Stuttgart Despatch International

Far-Right is not a fringe any more


Last week, German politician Alexander Gauland, leader of the right-wing Alternative for Deutschland (AfD), shocked many by his statement in an interview. He claimed that Aydan Özoguz, the Commissioner for Immigration, Refugees and Integration, needs to be “disposed of in Anatolia”. Ms. Özoguz has Turkish roots and had recently criticised the notion of ‘German culture’ used by conservative and right-wing politicians to attack refugees and immigrants. Many people believe Mr. Gauland crossed the tolerable limits of political discourse. Thomas Fischer, a former federal judge, denounced Mr. Gauland, a jurist himself. However, Mr. Gauland doesn’t have a second thought on what he said. He later said that he would not withdraw his words, and many of his supporters agree with him. “What’s the problem with such a statement?” one of them asked on social media. Even renowned media outlets like Der Spiegel preferred to focus on Ms. Özoguz’s statements instead of Mr. Gauland’s tirade.

All this does not come as a surprise. The AfD’s rise in popularity has led to a normalisation of the language of right-wing populism and extremism in German political discourse. Its rhetoric of hatred has now become salonfähig (acceptable), at a time Germany is preparing for parliamentary polls later this month. “The AfD has become mainstream and other politicians imitate them not to lose their voters,” Ali, 23, told this reporter. Mr. Ali, who was born and raised in Germany and has Turkish roots, fears the possible success of right-wing politicians in the September 24 elections.

There are different reasons for the AfD’s rise. One of them is the space its leaders get on the media. Despite the AfD being a very small party, not a day passes without it making the headlines in German media. Politicians like Mr. Gauland, the AfD leader, regularly occupy prime time space. And many times, the party’s representatives cross new limits.

The strategy works. Recently, German state television declared that it will stop constantly referring to the AfD as a “right-wing populist” party. Some said the party had become mainstream enough to defy the label. AfD politicians were only too happy about the decision.

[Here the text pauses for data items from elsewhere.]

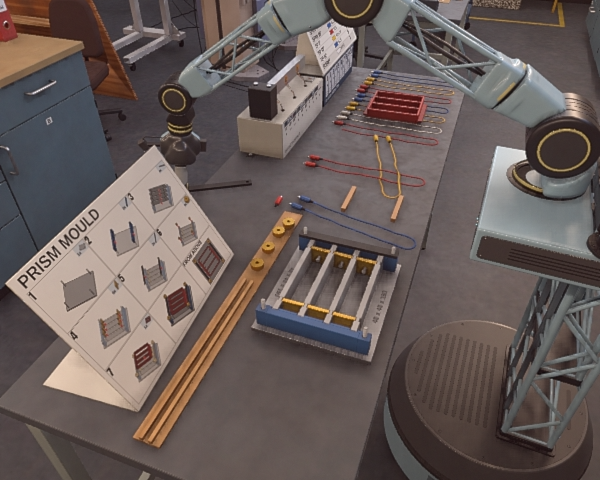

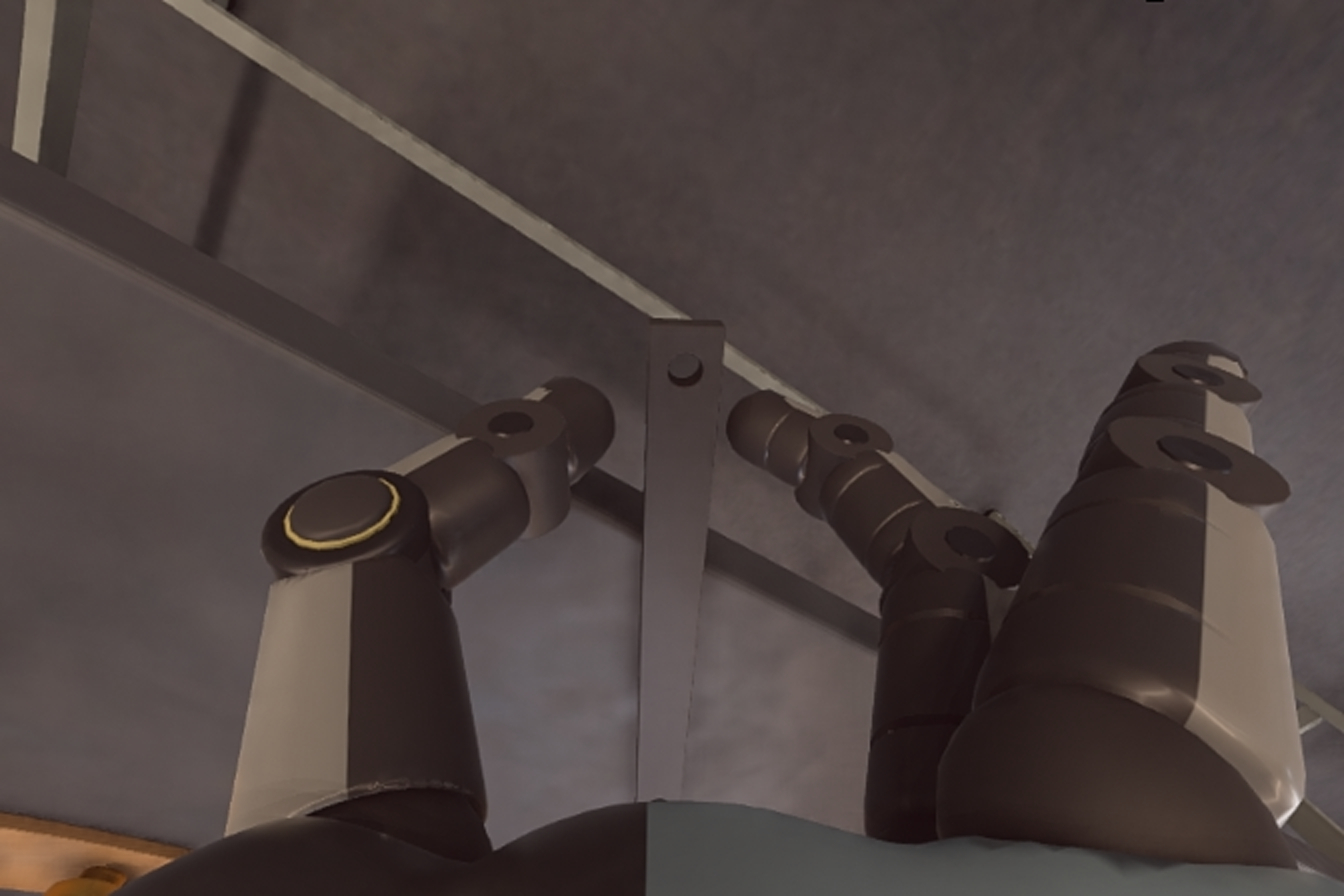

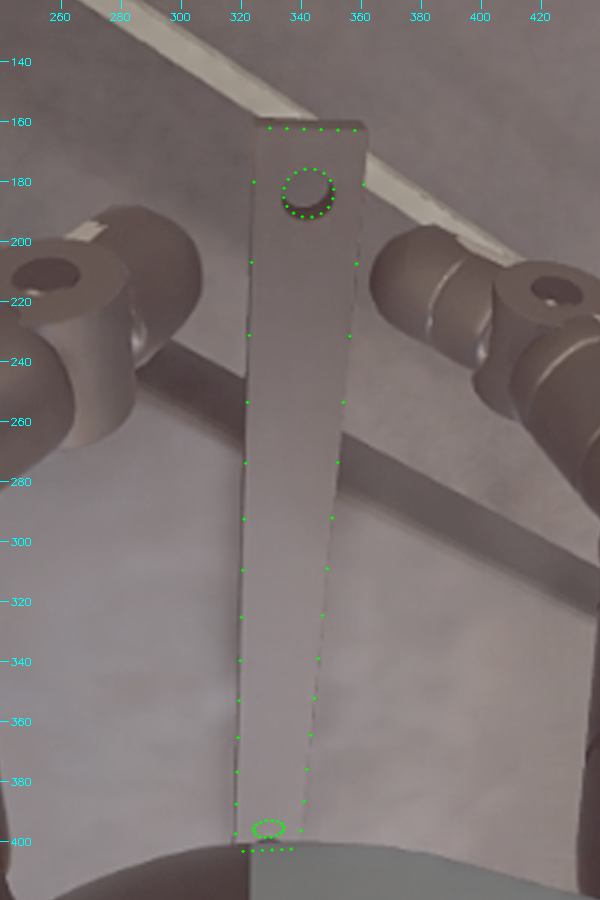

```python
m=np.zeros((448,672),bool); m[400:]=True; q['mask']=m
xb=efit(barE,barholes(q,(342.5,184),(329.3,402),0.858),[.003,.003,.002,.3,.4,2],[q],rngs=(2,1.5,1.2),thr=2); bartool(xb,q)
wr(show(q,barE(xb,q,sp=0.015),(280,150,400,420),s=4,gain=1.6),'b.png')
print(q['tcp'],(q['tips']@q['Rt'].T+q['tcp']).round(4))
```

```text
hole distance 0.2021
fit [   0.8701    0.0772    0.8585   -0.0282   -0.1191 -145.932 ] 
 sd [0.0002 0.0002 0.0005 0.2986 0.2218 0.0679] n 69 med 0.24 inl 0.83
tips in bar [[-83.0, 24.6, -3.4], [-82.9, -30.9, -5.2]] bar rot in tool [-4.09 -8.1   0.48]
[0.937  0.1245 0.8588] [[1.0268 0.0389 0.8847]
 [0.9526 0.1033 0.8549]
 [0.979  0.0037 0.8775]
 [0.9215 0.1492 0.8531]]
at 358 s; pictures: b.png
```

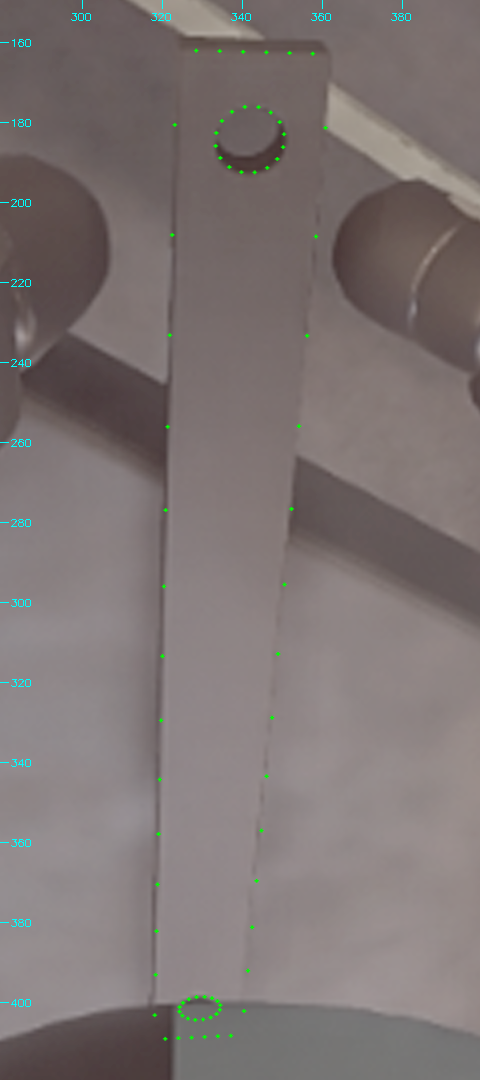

In reality, it is wrong to describe the AfD even as a “right-wing populist” party. It is a right-wing group with a philosophy underpinned by a strong element of racism and rhetoric that borders on fascistic arguments. The party regularly subjects immigrants, especially Muslims, to its racist rhetoric. Additionally, many of its leaders have connections to other right-wing groups and even neo-Nazis.

‘March of fascists’

Many German voters fear the rise of the AfD. “I’m not a political person. But now I have to vote to prevent the marching of these fascists into the Bundestag [German Parliament],” Stephanie, 24, a student from the city of Cologne, told this reporter.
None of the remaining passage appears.